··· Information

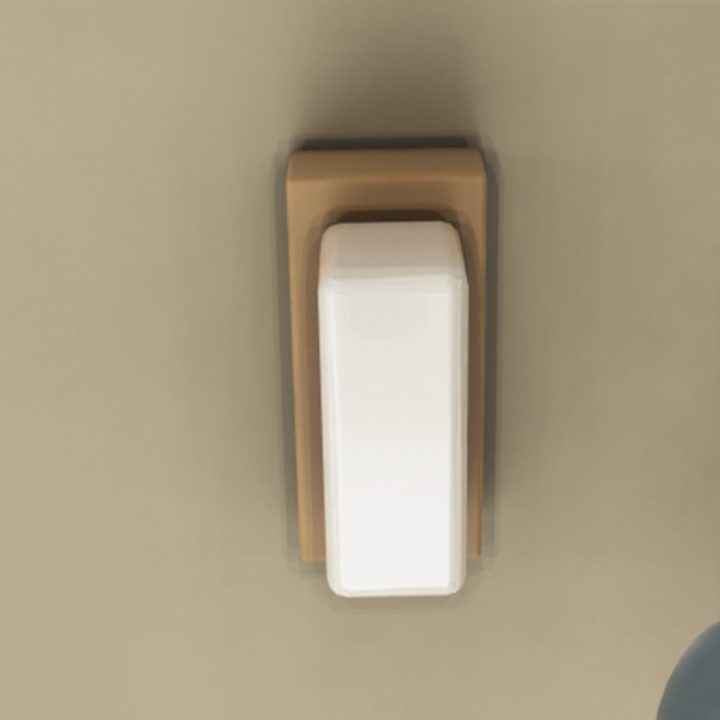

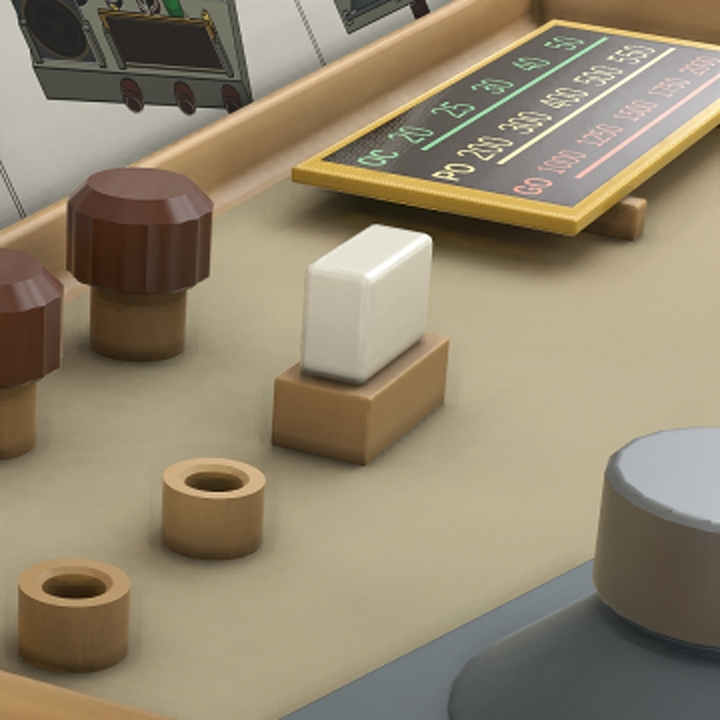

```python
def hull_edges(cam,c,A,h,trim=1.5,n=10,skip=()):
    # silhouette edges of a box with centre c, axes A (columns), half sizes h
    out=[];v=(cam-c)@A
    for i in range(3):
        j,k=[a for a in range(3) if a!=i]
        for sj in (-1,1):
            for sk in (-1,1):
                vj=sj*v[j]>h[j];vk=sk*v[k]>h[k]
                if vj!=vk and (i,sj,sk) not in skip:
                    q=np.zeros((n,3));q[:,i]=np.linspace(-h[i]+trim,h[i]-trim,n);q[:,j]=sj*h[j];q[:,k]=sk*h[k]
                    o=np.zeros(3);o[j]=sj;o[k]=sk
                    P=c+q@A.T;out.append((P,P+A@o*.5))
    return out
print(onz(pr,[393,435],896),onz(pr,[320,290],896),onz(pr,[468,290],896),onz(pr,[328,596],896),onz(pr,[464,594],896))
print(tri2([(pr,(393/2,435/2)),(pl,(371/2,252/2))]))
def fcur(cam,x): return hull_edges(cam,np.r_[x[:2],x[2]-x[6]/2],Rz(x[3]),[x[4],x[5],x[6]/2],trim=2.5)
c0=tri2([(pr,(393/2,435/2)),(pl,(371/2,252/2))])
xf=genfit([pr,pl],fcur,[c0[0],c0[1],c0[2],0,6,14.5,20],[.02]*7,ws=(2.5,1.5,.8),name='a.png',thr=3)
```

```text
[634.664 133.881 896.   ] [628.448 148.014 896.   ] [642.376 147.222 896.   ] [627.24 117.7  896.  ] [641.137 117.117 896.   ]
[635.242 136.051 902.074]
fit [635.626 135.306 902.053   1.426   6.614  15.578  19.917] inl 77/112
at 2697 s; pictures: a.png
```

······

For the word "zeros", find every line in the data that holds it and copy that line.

                    q=np.zeros((n,3));q[:,i]=np.linspace(-h[i]+trim,h[i]-trim,n);q[:,j]=sj*h[j];q[:,k]=sk*h[k]
                    o=np.zeros(3);o[j]=sj;o[k]=sk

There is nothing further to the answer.